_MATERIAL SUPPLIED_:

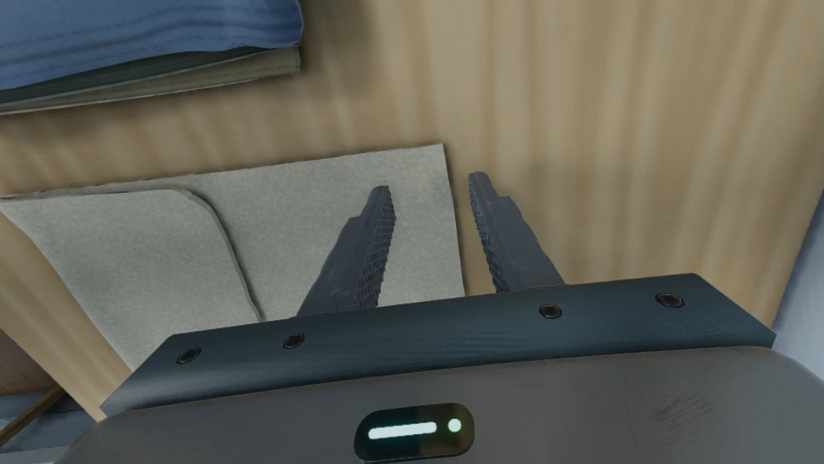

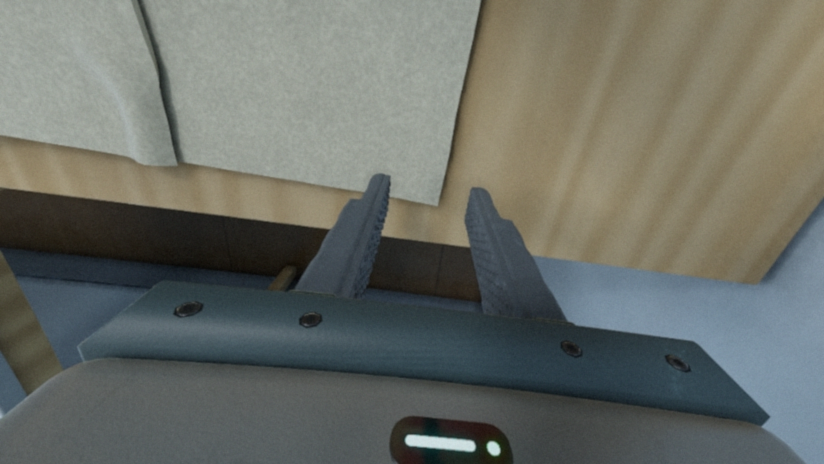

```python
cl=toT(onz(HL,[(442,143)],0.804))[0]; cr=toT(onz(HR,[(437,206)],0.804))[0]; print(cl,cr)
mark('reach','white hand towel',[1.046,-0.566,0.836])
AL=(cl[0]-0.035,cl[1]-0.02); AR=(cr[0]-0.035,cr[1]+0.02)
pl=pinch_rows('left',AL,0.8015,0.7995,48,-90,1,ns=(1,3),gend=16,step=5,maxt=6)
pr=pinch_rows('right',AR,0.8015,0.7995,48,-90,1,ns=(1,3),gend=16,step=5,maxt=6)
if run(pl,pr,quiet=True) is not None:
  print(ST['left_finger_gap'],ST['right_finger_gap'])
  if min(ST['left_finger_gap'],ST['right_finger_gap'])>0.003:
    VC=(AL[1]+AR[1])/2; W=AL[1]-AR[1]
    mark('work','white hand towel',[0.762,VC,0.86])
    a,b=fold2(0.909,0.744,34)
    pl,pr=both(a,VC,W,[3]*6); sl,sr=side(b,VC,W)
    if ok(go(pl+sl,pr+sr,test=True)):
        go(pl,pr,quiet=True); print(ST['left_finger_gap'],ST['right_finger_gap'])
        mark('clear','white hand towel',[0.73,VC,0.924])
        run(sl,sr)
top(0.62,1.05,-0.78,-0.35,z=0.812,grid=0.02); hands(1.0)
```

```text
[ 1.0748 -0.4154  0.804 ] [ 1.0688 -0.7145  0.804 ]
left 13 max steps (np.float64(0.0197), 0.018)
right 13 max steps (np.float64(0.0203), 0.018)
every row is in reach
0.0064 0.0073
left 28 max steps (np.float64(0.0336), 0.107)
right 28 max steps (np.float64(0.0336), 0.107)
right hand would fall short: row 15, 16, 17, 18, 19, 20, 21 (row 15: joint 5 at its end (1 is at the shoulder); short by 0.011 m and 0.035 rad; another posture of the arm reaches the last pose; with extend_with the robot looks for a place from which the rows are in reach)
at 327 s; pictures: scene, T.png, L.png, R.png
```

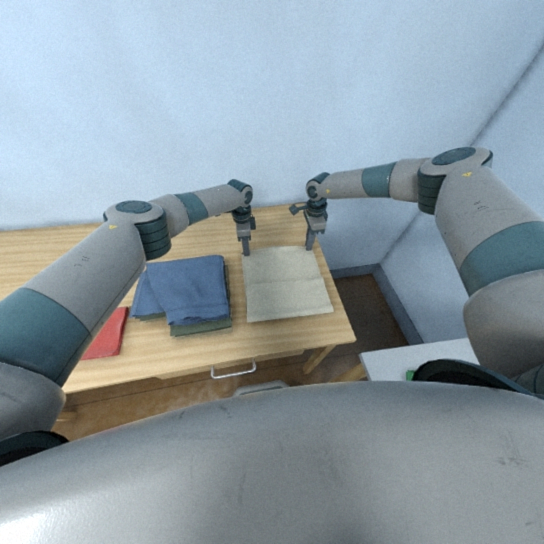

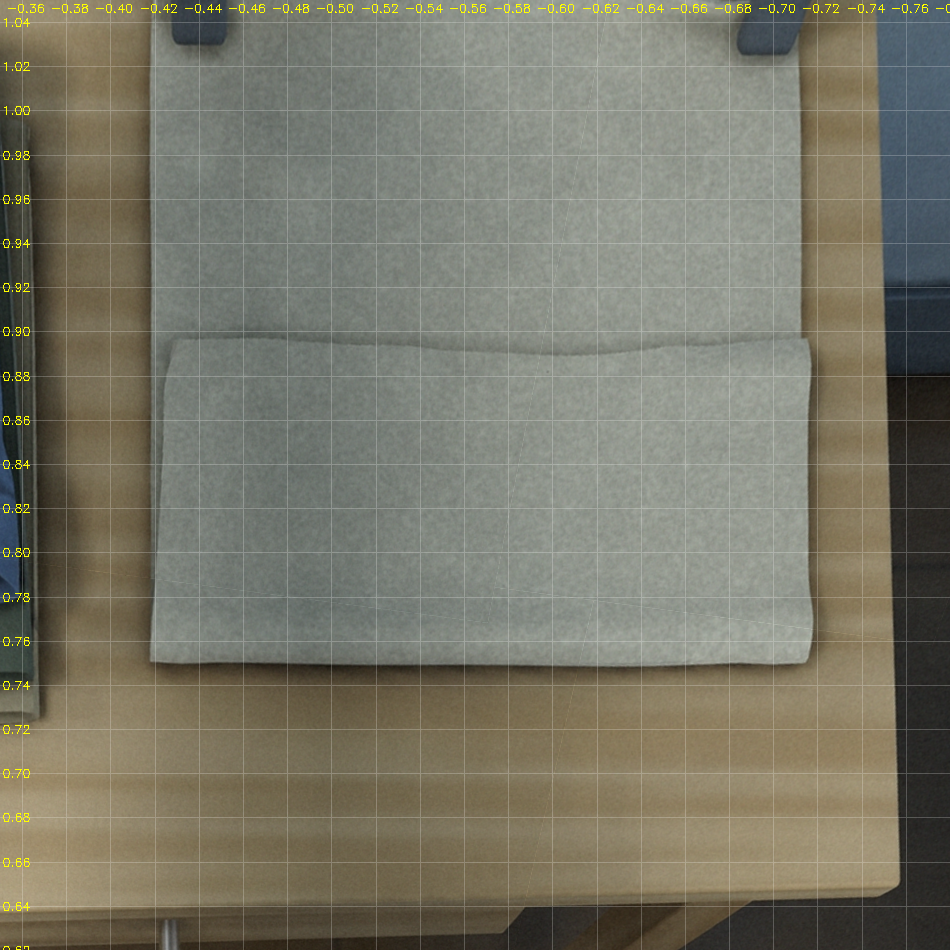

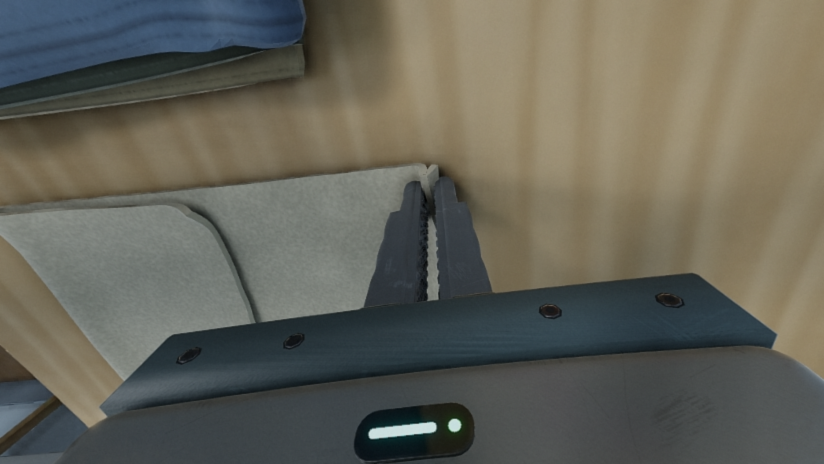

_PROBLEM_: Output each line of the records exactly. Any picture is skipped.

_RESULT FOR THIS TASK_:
```python
cl=toT(onz(HL,[(442,143)],0.804))[0]; cr=toT(onz(HR,[(437,206)],0.804))[0]; print(cl,cr)
mark('reach','white hand towel',[1.046,-0.566,0.836])
AL=(cl[0]-0.035,cl[1]-0.02); AR=(cr[0]-0.035,cr[1]+0.02)
pl=pinch_rows('left',AL,0.8015,0.7995,48,-90,1,ns=(1,3),gend=16,step=5,maxt=6)
pr=pinch_rows('right',AR,0.8015,0.7995,48,-90,1,ns=(1,3),gend=16,step=5,maxt=6)
if run(pl,pr,quiet=True) is not None:
  print(ST['left_finger_gap'],ST['right_finger_gap'])
  if min(ST['left_finger_gap'],ST['right_finger_gap'])>0.003:
    VC=(AL[1]+AR[1])/2; W=AL[1]-AR[1]
    mark('work','white hand towel',[0.762,VC,0.86])
    a,b=fold2(0.909,0.744,34)
    pl,pr=both(a,VC,W,[3]*6); sl,sr=side(b,VC,W)
    if ok(go(pl+sl,pr+sr,test=True)):
        go(pl,pr,quiet=True); print(ST['left_finger_gap'],ST['right_finger_gap'])
        mark('clear','white hand towel',[0.73,VC,0.924])
        run(sl,sr)
top(0.62,1.05,-0.78,-0.35,z=0.812,grid=0.02); hands(1.0)
```

```text
[ 1.0748 -0.4154  0.804 ] [ 1.0688 -0.7145  0.804 ]
left 13 max steps (np.float64(0.0197), 0.018)
right 13 max steps (np.float64(0.0203), 0.018)
every row is in reach
0.0064 0.0073
left 28 max steps (np.float64(0.0336), 0.107)
right 28 max steps (np.float64(0.0336), 0.107)
right hand would fall short: row 15, 16, 17, 18, 19, 20, 21 (row 15: joint 5 at its end (1 is at the shoulder); short by 0.011 m and 0.035 rad; another posture of the arm reaches the last pose; with extend_with the robot looks for a place from which the rows are in reach)
at 327 s; pictures: scene, T.png, L.png, R.png
```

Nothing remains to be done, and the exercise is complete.